Hands with 45+ in two suits, whether as opening bidder or responder, are notoriously difficult to bid accurately when the holder is in the minimum strength range for his initial bid. An effective system must deal with this class of hand effectively. Present day methods, often simply ignore the presence of the 5+ card suit when it is a minor, Walsh. This simply cannot be right on a significant number of hands. An overlooked a nine-card fit can be the cause of a disaster, a missed making contract or an unsuccessful penalty double. Three-suiters are ignored altogether. Opening 1D with 45 in the minors as is so commonly done is just one example. Your best possible outcome is survival.

 

The seemingly obvious proposition, bid the hand you hold, is to a greater and greater extent ignored in the modern game. Low-level natural bids are essential to building a solid foundation upon which to construct an accurate slam auction. They are all too valuable to displace wantonly for an artificial purpose. The prime offenders here are transfer replies to 1C, Gazzilli, New minor forcing, 2C Check-back, Walsh and simply opening the bidding 1NT. These all pursue an imagined need at great cost. The natural use of all low-level bids, as far as is reasonably possible, is vital to achieving this end. Inaccurate messages sent early in an auction cannot be retracted. To show your relative suit-lengths in an ordered fashion is the most powerful information you can convey. Major suit fits will look after themselves and you, almost alone in this day, will find minor suit fits as well.

 

Knowing your partner’s point range is useful in knowing only what your partner can and cannot have. Point-count-only bidders rely upon the likely disposition of partner’s cards. To bid really well you must do better than that. For accurate slam bidding you must find partners shape and then establish which and where are his honour cards.

 

If you have ambitions as a bidder, you will use the bids below 3NT, accurately, to find your best game. If you decide it is a likely slam hand, use the information you have gathered to determine if partner has the cards you need, and shortages, where you want them to be.The system espoused, documented elsewhere, is based upon these concepts.
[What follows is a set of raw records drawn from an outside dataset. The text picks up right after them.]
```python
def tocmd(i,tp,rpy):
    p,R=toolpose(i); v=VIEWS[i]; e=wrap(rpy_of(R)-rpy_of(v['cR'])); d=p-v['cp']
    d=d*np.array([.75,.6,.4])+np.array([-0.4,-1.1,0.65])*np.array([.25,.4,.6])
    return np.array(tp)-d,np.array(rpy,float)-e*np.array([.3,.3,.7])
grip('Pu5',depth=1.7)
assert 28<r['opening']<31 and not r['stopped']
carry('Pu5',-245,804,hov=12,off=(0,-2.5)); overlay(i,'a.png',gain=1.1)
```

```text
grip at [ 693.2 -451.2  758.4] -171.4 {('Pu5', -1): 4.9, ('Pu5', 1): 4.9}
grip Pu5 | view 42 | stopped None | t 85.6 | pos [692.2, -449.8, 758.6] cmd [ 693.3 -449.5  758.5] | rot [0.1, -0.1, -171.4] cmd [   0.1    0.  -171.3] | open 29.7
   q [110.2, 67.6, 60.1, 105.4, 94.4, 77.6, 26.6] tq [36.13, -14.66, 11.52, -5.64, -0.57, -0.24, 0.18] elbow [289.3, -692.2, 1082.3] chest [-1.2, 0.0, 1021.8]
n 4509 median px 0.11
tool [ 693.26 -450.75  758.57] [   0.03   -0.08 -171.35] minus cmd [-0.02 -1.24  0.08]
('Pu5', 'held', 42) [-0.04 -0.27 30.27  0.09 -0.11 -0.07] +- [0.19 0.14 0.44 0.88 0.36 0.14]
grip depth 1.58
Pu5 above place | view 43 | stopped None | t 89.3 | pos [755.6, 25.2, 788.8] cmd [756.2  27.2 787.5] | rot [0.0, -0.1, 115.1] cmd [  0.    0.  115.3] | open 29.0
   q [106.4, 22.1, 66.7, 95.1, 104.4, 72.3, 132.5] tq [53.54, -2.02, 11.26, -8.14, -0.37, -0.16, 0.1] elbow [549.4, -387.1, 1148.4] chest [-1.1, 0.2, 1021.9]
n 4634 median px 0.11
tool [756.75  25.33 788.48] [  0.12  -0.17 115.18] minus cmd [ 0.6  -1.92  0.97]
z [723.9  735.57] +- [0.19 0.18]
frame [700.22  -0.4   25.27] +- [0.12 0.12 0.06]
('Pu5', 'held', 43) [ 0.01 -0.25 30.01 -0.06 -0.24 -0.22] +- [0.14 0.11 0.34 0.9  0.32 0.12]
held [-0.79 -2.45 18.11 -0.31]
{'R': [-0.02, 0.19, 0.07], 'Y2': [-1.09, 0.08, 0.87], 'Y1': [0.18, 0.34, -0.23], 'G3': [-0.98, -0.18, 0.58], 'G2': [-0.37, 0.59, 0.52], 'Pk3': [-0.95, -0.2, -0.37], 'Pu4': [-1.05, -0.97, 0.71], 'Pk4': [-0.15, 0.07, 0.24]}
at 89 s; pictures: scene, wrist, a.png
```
It is essentially a five-card major standard system. It uses low-level bids in an ordered fashion. One partner can at some stage in auctions, where slam possibilities are emerge, take over. Information about residual shape, control cards held and their placement can be obtained. This sort of information, hitherto available only to players of relay systems, facilitates extremely accurate slam bidding. Bidding accuracy which is beyond the comprehension of most players.

 

The proposed scheme of opening bids ensures that all hand shapes, in particular 5+4 two-suiters and three-suiters are properly bid. Balanced hands are opened 1C, not 1NT. This ensures that when the side does not hold the balance of power they can subside at the two-level in an eight-card fit whenever it exists. The system strong bid is 1NT, all 20+ points. This usage effectively limits the upper range of an opening one-bid in a suit to 19 points, and by giving just one extra bid in response, 2C negative, simplifies and increases the accuracy in the bidding of strong hands. As well the bid of 2C becomes free, and very usefully, natural.